“Lucy, take my love. One day share my life.
Be my dearest, first on earth.”
We walked back to the Rue Fossette by moonlight—such
moonlight as fell on Eden—shining through
the shades of the Great Garden, and haply gilding
a path glorious for a step divine—a Presence
nameless. Once in their lives some men and women
go back to these first fresh days of our great Sire
and Mother—taste that grand morning’s
dew— bathe in its sunrise.
In the course of the walk I was told how Justine Marie
Sauveur had always been regarded with the affection
proper to a daughter—how, with M. Paul’s
consent, she had been affianced for months to one
Heinrich Muehler, a wealthy young German merchant,
and was to be married in the course of a year.

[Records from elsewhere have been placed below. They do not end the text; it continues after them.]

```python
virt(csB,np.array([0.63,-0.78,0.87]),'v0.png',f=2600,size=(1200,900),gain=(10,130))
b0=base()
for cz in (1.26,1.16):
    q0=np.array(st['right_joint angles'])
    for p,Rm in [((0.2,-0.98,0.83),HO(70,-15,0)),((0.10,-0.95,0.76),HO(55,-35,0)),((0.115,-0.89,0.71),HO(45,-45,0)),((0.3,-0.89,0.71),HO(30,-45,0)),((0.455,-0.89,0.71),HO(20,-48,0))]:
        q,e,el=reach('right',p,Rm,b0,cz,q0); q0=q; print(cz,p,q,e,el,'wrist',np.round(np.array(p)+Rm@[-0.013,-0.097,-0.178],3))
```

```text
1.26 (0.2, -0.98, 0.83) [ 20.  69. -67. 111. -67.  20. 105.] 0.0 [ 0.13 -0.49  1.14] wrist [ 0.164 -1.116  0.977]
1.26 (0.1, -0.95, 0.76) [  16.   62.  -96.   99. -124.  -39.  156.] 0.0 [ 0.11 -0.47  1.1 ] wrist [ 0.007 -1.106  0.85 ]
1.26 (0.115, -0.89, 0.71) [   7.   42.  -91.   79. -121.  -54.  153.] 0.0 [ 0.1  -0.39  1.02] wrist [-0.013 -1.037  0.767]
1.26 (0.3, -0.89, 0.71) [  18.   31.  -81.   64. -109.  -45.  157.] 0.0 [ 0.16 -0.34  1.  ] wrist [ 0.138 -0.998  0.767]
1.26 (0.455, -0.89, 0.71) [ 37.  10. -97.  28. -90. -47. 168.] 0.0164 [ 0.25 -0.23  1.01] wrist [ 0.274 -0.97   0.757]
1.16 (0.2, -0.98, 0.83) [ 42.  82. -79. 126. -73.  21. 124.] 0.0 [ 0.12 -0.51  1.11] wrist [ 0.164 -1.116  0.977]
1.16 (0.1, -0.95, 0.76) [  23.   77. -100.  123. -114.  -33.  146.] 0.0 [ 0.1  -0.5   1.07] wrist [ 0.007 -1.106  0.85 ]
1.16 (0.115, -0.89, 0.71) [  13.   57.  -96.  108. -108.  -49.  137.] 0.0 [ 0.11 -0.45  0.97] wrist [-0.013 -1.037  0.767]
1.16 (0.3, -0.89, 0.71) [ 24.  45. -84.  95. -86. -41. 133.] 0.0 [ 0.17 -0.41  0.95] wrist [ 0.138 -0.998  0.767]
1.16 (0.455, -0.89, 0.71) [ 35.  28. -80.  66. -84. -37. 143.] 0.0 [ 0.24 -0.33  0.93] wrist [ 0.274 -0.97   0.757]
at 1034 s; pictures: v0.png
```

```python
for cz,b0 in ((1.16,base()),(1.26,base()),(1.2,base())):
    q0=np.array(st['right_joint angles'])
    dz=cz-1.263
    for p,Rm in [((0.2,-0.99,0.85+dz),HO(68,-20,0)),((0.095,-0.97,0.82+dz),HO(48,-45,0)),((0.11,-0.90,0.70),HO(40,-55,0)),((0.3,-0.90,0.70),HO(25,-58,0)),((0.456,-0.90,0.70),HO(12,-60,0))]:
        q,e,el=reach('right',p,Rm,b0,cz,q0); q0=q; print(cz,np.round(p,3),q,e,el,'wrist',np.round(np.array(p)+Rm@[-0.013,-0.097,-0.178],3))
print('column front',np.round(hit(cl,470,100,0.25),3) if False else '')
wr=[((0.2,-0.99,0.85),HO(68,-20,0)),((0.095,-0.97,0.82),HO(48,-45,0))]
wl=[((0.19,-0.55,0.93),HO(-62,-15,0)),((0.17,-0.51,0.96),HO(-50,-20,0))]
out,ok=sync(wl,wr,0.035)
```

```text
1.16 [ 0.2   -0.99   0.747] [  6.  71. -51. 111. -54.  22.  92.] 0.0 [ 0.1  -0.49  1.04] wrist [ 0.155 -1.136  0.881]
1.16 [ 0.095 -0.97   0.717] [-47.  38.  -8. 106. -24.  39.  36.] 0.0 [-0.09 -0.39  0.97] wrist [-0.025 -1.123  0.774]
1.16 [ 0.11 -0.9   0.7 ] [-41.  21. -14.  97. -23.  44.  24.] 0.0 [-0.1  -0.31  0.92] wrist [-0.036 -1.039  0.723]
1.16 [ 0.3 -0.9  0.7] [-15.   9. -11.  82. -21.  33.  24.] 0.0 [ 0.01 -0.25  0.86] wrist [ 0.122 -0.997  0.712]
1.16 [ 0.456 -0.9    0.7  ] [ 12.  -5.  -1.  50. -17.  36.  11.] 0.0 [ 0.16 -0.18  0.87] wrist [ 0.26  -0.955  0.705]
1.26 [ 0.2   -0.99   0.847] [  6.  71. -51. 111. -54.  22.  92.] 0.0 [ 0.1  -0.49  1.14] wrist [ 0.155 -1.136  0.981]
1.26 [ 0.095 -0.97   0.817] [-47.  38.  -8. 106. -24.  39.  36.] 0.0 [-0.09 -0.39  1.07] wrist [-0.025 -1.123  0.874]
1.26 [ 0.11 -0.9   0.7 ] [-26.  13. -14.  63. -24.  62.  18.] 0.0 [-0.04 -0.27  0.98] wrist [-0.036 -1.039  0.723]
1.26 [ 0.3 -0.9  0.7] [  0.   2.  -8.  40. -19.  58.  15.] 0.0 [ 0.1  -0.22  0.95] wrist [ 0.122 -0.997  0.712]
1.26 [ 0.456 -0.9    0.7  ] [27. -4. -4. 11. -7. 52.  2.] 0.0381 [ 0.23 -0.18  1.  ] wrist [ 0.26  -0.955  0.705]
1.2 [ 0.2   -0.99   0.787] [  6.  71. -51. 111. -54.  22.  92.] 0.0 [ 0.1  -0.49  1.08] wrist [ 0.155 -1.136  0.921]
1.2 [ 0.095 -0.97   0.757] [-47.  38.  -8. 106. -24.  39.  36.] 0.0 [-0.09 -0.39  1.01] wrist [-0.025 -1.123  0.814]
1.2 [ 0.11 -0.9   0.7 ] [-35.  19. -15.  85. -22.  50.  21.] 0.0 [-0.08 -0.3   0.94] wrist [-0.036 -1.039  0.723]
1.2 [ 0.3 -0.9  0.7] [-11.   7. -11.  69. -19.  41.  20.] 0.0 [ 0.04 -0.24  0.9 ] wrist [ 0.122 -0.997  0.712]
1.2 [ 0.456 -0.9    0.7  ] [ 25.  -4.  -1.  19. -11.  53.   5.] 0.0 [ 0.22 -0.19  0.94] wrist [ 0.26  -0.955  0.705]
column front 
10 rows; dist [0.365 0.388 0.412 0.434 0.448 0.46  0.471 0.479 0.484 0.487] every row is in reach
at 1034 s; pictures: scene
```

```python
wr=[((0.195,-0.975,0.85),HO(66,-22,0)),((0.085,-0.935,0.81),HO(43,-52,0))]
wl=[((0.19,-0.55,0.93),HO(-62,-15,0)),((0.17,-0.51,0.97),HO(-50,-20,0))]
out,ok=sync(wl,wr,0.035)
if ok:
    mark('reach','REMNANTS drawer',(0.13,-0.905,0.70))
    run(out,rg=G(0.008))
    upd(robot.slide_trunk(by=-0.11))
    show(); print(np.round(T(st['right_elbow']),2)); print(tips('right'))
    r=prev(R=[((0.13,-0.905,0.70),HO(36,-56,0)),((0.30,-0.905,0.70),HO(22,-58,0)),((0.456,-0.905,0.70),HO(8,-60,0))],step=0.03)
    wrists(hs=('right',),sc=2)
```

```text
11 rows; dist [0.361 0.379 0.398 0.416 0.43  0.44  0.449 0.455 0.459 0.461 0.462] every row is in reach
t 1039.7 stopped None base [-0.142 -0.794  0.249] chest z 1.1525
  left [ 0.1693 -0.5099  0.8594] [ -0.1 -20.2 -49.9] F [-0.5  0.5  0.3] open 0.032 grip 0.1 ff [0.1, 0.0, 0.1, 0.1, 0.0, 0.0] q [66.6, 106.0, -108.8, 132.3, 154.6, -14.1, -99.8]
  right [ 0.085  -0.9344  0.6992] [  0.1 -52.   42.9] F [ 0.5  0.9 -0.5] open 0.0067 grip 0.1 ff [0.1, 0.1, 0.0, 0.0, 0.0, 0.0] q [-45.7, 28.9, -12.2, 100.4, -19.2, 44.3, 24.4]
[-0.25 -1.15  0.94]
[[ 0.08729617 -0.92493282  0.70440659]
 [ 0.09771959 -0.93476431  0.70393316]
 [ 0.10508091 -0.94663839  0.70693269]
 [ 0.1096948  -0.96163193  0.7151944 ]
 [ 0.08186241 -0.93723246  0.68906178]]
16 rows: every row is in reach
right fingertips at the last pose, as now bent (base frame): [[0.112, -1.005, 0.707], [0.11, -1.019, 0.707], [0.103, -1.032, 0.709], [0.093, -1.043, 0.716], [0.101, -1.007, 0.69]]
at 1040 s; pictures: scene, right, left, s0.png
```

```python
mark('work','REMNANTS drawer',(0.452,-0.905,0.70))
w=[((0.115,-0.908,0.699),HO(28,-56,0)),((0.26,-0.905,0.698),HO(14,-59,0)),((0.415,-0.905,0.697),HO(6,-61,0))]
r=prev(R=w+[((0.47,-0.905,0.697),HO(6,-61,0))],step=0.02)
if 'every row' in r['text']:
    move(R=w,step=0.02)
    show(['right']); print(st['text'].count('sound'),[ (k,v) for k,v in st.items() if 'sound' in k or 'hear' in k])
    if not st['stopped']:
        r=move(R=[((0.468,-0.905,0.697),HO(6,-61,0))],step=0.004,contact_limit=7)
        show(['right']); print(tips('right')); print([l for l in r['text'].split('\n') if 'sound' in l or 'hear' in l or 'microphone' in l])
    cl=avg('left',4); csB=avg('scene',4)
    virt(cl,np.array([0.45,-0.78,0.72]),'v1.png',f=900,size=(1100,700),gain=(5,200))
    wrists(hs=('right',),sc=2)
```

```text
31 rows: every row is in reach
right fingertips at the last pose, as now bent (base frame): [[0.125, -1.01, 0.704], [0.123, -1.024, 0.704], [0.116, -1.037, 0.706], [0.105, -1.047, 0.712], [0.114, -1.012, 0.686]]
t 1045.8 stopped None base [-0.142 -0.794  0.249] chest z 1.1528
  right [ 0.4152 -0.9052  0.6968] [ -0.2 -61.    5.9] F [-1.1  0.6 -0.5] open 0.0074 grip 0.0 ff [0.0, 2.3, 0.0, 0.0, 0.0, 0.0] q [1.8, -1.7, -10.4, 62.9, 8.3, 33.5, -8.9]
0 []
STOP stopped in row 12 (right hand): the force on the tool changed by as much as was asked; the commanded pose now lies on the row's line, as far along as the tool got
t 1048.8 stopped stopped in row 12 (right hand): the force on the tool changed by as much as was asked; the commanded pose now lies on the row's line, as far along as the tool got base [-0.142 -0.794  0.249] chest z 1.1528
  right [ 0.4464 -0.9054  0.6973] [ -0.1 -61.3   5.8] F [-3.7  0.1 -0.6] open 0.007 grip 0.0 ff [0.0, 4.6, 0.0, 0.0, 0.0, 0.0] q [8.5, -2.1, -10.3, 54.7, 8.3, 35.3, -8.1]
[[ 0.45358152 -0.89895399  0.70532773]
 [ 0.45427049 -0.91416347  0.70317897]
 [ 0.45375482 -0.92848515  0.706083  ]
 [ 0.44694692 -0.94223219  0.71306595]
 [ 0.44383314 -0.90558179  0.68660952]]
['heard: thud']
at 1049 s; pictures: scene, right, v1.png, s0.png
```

Some of M. Emanuel’s relations and connections
would, indeed, it seems, have liked him to marry her,
with a view to securing her fortune in the family;
but to himself the scheme was repugnant, and the idea
totally inadmissible.
We reached Madame Beck’s door. Jean Baptiste’s
clock tolled nine. At this hour, in this house,
eighteen months since, had this man at my side bent
before me, looked into my face and eyes, and arbitered
my destiny. This very evening he had again stooped,
gazed, and decreed. How different the look—how
far otherwise the fate!
He deemed me born under his star: he seemed to
have spread over me its beam like a banner. Once—unknown,
and unloved, I held him harsh and strange; the low
stature, the wiry make, the angles, the darkness, the
manner, displeased me. Now, penetrated with his
influence, and living by his affection, having his
worth by intellect, and his goodness by heart—I
preferred him before all humanity.
We parted: he gave me his pledge, and then his
farewell. We parted: the next day—he
sailed.
FINIS.
Man cannot prophesy. Love is no oracle.
Fear sometimes imagines a vain thing. Those years
of absence! How had I sickened over their anticipation!
The woe they must bring seemed certain as death.
I knew the nature of their course: I never had
doubt how it would harrow as it went. The juggernaut
on his car towered there a grim load. Seeing
him draw nigh, burying his broad wheels in the oppressed
soil—I, the prostrate votary—felt
beforehand the annihilating craunch.
Strange to say—strange, yet true, and owning
many parallels in life’s experience—that
anticipatory craunch proved all—yes—nearly
all the torture. The great Juggernaut,
in his great chariot, drew on lofty, loud, and sullen.
He passed quietly, like a shadow sweeping the sky,
at noon. Nothing but a chilling dimness was seen
or felt. I looked up. Chariot and demon
charioteer were gone by; the votary still lived.